MouseUpについて簡単に説明します。例えば、ウェブサイト上のリンクをクリックしたらリンク先に飛びますが、あれは左クリックのボタンを押した瞬間に画面が遷移しているのではありません。マウスの左ボタンを放した瞬間にリンク先に画面遷移します。(ピンと来ない方は、リンクを押して離さず待って、しばらくしてから離してみて下さい)それと同じ動きがMouseUpです。
一方Clikは左クリックの押す、と離すのセットです。今回はどちらを選んでも構いません。
Subプロシジャの中身を作成する
サンプルプログラムは下記の通りです。
Private Sub 登録cb_Click() Sheets(1).Range("A1") = 入力tb.Value Unload Me MsgBox 入力tb.Value & "を登録しました!" End Sub
一行ずつ解説します。
◆ Private Sub 登録cb_Click()
まず、これはイベントプロシジャです。前述の手順で自動的にSubプロシジャ名が挿入されます。ここで「コントロールのオブジェクト名_イベントトリガー」がプロシジャ名となります。よって、オブジェクト名は大事で。このプロシジャを挿入してからオブジェクト名を変更すると、このプロシジャ名も変更する必要があります。冒頭部分でオブジェクト名は大事、と解説した理由はこの点です。気をつけましょう。
◆ Sheets(1).Range("A1") = 入力tb.Value
一番左のシートのA1セルに、ユーザーがテキストボックスに入力した内容を記入しています。テキストボックスに入力された値はテキストボックスのオブジェクトのValueプロパティに設定されます。そのため、右辺が、入力tb.Valueとなっています。

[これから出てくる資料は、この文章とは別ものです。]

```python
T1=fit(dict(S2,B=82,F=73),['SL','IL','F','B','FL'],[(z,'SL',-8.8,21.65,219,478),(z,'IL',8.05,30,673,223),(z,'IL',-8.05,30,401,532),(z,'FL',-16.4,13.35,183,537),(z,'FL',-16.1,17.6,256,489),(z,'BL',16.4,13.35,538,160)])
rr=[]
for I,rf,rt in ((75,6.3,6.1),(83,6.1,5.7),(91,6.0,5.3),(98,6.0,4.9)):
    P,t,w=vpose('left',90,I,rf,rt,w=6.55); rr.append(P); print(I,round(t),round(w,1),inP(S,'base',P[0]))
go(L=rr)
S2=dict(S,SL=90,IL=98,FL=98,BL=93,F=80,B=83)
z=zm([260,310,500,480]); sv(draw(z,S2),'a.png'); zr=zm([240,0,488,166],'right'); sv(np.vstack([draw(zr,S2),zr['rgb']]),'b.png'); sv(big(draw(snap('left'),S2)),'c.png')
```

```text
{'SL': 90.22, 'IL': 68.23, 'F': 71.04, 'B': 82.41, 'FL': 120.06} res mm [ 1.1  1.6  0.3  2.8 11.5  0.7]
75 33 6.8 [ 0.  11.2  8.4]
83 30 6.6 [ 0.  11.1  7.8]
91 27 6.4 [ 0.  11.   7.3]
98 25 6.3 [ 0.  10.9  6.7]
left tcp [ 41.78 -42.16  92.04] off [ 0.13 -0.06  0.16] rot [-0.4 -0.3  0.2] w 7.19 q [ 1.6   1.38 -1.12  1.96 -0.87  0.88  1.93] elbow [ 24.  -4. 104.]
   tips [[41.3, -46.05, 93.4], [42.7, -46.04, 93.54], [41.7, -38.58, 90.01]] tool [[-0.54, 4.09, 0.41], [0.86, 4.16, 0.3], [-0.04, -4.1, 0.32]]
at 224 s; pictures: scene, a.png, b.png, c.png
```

本当は一度変数に代入する方が筋がいいですが、サンプルコードのわかりやすさを優先して、直接入力しました。
◆ Unload Me
このサンプルコードの肝です。Unloadはユーザーフォームのオブジェクトをロード非表示の状態に戻します。厳密には非表示にするのではなく、そもそも表示させる前の何もしていない状態に戻します。Meはユーザーフォームのことを意味しています。
MsgBox 入力tb.Value & "を登録しました!"
入力tbに入力された内容をメッセージボックスに表示しています。Unload Meの前に記述すると、メッセージボックスがユーザーフォームの上に表示されます。UnloadとMsgBoxのどちらを先に記述するのがいいかは実際に動かしてみて決めましょう。
ユーザーフォームを表示させるプロシジャを記述する
前項まででユーザーフォームのオブジェクトとフォームモジュールの両方を作成する事ができました。つまり、ユーザーフォームが完成しました!
あとはユーザーフォームを表示するSubプロシジャを標準モジュールに作成するだけです。
'これは標準モジュールに書くサンプルです Sub 入力フォームを表示させる() 入力フォーム.Show End Sub
.Showメソッドはユーザーフォームを立ち上げて表示させます。これで、ユーザーフォームを使う事ができました。